Ottantafame, il ricettario sentimentale degli anni ’80, tra aspic e risotto fragole e champagne
Viviamo in un eterno presente, con scarso ottimismo sul futuro e nessuna voglia di conoscere il passato. Anzi, non si tratta neanche di mancanza di desiderio ma di inconsapevolezza. Non ci rendiamo conto che tutto quello che c’è, ha radici nel passato, ha una storia, un’origine, ha subito una trasformazione e che il presente non è altro che un’ipotesi sul futuro che non si è ancora avverata.
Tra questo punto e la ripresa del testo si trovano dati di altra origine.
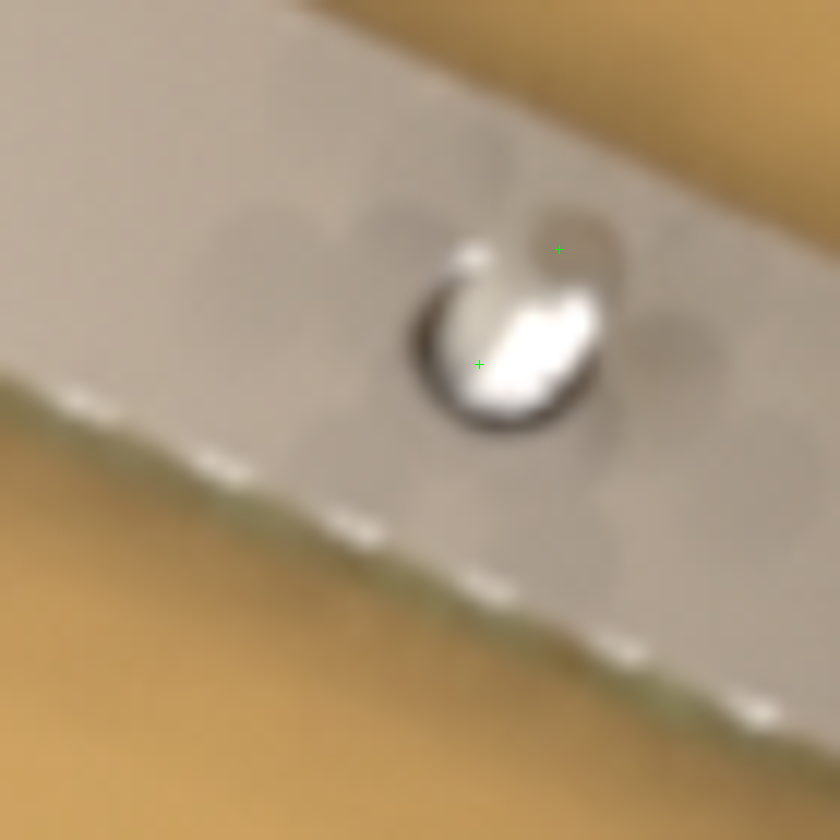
Mi è venuto in mente questo leggendo Ottantafame, il bel libro di Carlo Spinelli che poteva essere la solita cavalcata ironica tra gelati al puffo e pennette alla vodka, ma è molto di più. E’ un quadro preciso di come gli anni ’80 siano stati un crinale decisivo per il mondo dell’enogastronomia. Senza sapere da dove veniamo, non possiamo capire chi siamo. E senza un contesto, tutto ci sembra venire alla luce come per incanto, per la trovata estemporanea di qualcuno o per l’improvviso e inspiegabile cambiamenti di gusto degli italiani.
(volete mettervi alla prova per vedere quanto ne sapete di anni ’80? Provate il nostro test)
Tra surgelati e microonde
Tra gli anni ’70 e gli anni ’80 c’è una mutazione radicale dell’economia e della società italiana. Arriva l’industrializzazione e arrivano il consumo di massa, standardizzato. I supermercati, che ora sono dati per scontato e spesso vituperati, e che allora, venendo da una civiltà contadina e povera, rappresentavano il lusso dell’abbondanza.
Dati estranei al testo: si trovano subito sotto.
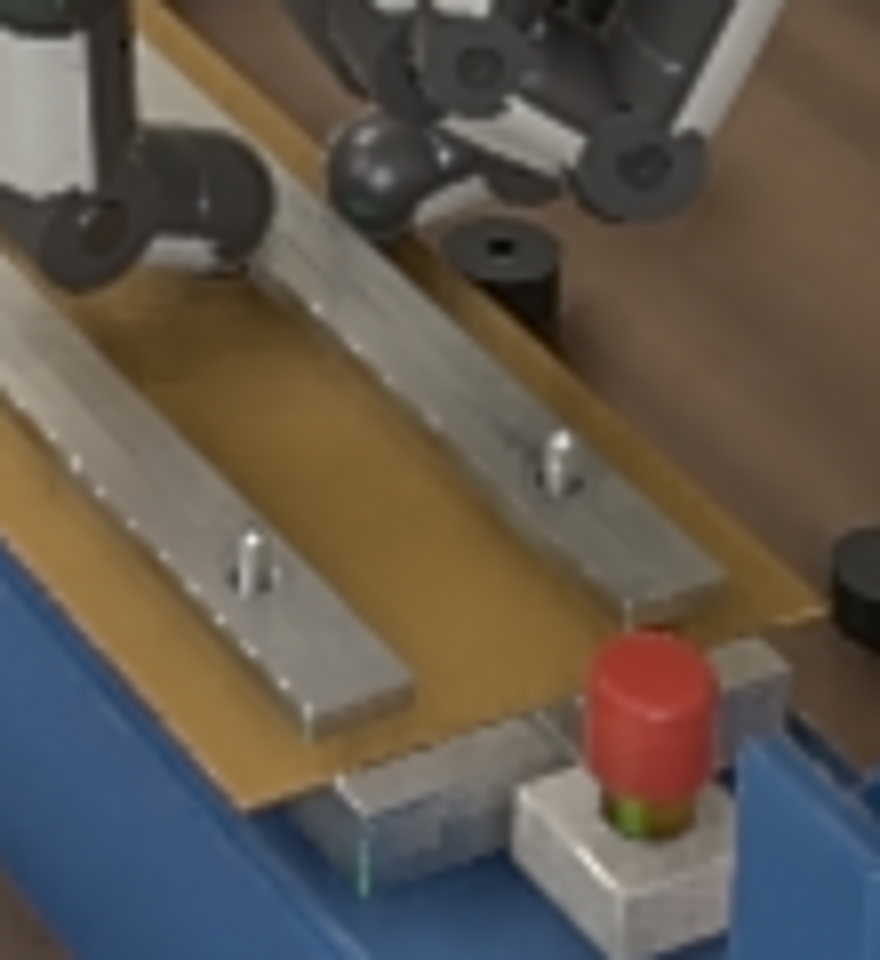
Da dove arriva il food porn
Il cibo da nutrimento diventa piacere, ostentazione, estetica. Il food porn arriva da lì, dal salmone affumicato, dagli aspic tremolanti, dal risotto fragole e champagne. Non si capisce perché le verdure fresche perdano terreno se non si racconta come abbia preso il sopravvento il cibo industriale, surgelato, precotto. E come sia subentrata negli italiani la sfiducia per il cibo della terra dopo Chernobyl. Del resto è la «mucca pazza» che fa ridurre il consumo della carne e la fa piacere solo se camuffata, annegata sotto chili di salsa tonnata o triturata e resa irriconoscibile. E non si capisce come sia crollato il consumo del vino quotidiano e sia cresciuto il vino di qualità, se non si racconta lo scandalo del metanolo.
Vino cartonato e contorno surgelato, taaac!
In questo periodo il cibo e le bevande diventano zuccherate, morbide, vellutate, colorate. Il cibo asettico, sintetico, è sinonimo di qualità. Lo zucchero diventa una droga, con caramelle come Galatine, Rossana, Ambrosoli. Con merendine come Girella e Tegolino, ma anche con il Nesquik. La Coca diventa di massa quando l’azienda riesce a sostituire lo zucchero con lo sciroppo di mais, che costa infinitamente di meno. Arrivano i fastfood, reazione alla tradizione italica delle cene lunghissime e ingessate e perfetti per la nuova generazione dei paninari, degli yuppies, per chi vuole essere e sembrare dinamico.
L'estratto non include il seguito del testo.